All these flaws and limitations might be forgiven if Radio Silence delivered a minimum of finesse. But even the exploding body effects lack the oomph of Cronenberg’s or De Palma’s. Despite four eyes on the camera—six, counting cinematographer Brett Jutkiewicz—not one puts the camera in the right place for a tingling frisson or coup de grace. The movie is a Gothic anti-romance, a gore-and-sorcery lampoon of movies like Hitchcock’s Rebecca. Why couldn’t Radio Silence have elevated their style the way Mel Brooks did when he took on James Whale’s Frankenstein? These filmmakers provide Chez Le Domas with an apt aged-wood , flickering candle gestalt. But apart from identifying a servants’ corridor, they don’t do much to cue us into the palace layout.
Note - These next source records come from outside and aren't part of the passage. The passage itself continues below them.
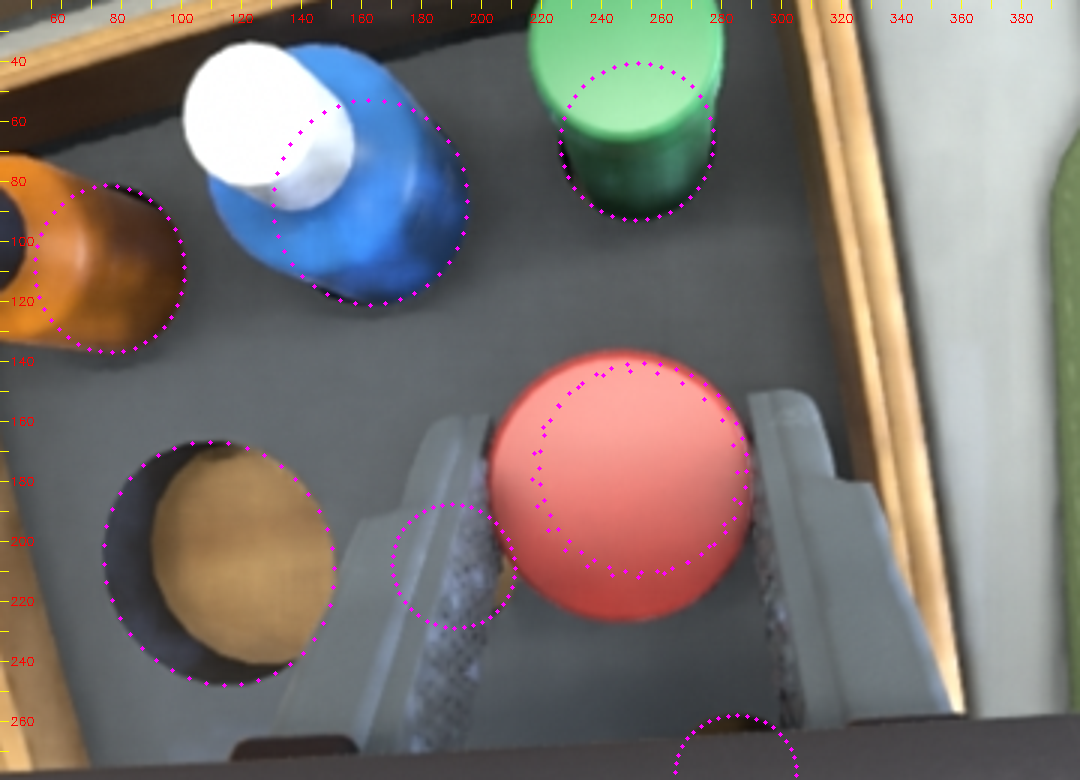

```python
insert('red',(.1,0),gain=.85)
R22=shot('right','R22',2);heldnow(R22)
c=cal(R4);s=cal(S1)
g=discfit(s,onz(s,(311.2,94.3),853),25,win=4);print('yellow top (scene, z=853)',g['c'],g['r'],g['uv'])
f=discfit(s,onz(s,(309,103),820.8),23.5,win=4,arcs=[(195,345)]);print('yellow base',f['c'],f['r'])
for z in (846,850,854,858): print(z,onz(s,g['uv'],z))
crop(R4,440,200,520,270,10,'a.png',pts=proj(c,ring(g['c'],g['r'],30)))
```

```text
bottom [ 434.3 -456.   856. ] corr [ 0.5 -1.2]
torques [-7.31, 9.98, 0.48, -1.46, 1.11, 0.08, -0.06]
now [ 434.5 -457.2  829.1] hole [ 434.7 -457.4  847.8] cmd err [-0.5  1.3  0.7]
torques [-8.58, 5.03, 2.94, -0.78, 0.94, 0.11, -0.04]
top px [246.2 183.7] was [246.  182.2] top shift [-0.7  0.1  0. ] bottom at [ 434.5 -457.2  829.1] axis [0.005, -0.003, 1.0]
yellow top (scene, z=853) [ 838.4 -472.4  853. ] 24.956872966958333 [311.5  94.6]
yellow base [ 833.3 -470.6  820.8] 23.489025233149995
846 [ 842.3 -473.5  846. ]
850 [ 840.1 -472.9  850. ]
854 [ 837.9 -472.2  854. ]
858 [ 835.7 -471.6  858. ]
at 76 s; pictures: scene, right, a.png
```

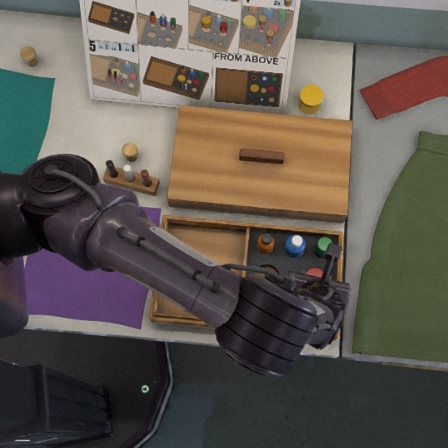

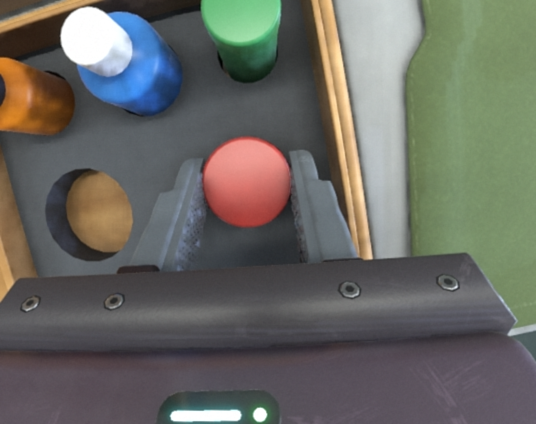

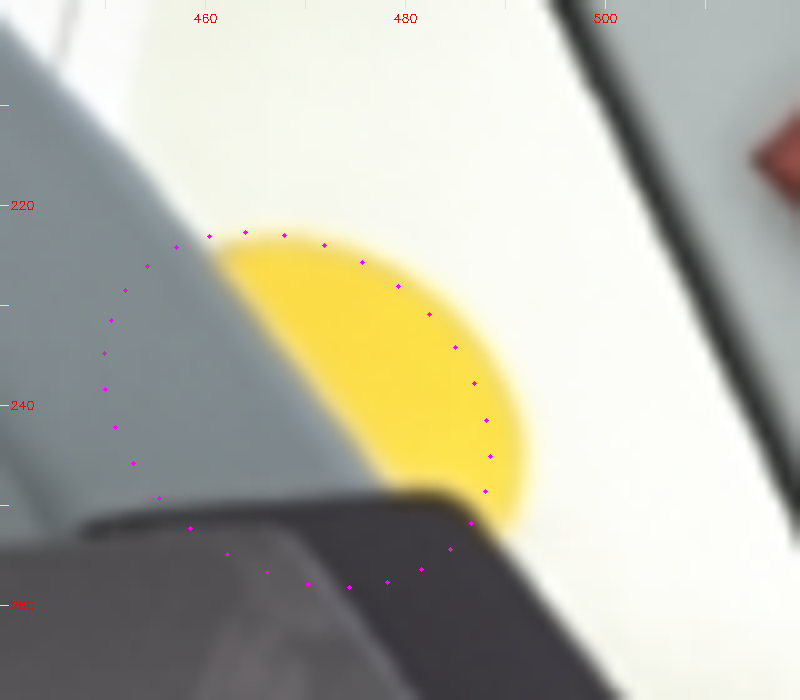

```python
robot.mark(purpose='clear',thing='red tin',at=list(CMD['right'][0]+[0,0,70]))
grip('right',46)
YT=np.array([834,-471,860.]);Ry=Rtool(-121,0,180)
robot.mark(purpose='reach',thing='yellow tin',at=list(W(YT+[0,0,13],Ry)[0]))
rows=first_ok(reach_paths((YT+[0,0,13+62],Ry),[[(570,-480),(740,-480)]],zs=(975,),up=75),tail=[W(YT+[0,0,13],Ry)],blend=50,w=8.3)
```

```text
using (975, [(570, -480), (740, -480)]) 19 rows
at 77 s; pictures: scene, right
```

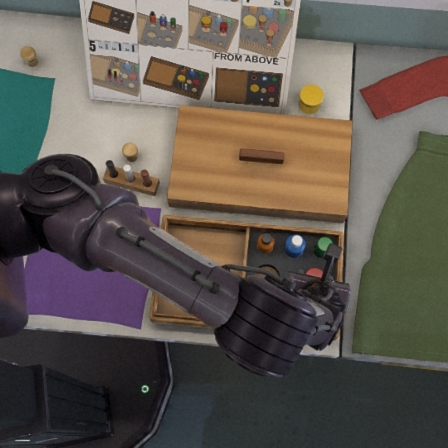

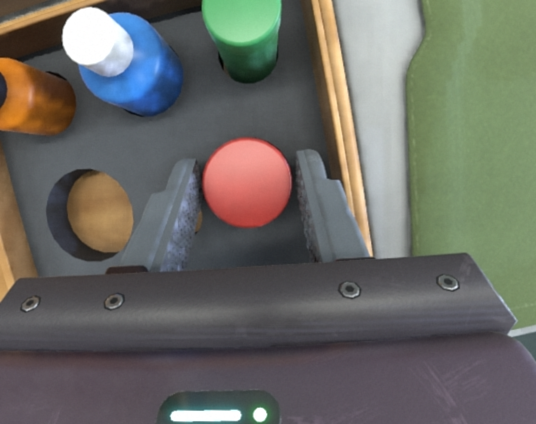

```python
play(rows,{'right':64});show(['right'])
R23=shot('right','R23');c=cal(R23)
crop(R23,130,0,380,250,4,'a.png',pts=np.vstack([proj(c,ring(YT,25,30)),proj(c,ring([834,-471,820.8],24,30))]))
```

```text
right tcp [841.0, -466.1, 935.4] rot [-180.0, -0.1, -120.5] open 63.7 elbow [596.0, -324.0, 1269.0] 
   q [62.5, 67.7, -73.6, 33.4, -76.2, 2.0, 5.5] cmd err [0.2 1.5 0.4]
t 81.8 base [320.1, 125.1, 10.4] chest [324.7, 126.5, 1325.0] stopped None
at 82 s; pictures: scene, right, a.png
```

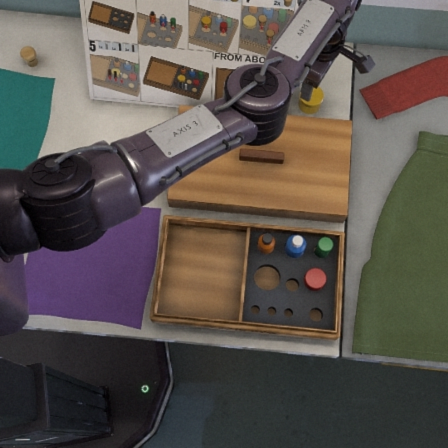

Grace’s wrong turns generate simple jolts rather than suspense. Antique game boxes aren’t enough to conjure a specific atmosphere, and when everything goes to blazes, the filmmakers flub their chance to pay homage to Hitchcock’s Manderley.

Radio Silence chalked up millions of views with online shorts and interactive adventures, then segued into horror features with the mock found-footage feature Devil’s Due (2014) and the anthology movie Southbound (2015). Were they ready to take on a more ambitious fusion of genres? I say, “Not.” When it comes to sick-joke debauchery with a catchphrase title, I prefer Adam Wingard’s 2013 cult film, You’re Next.


Michael Sragow is a contributing editor to Film Comment and writes its Deep Focus column. He is a member of the National Society of Film Critics and the Los Angeles Film Critics Association.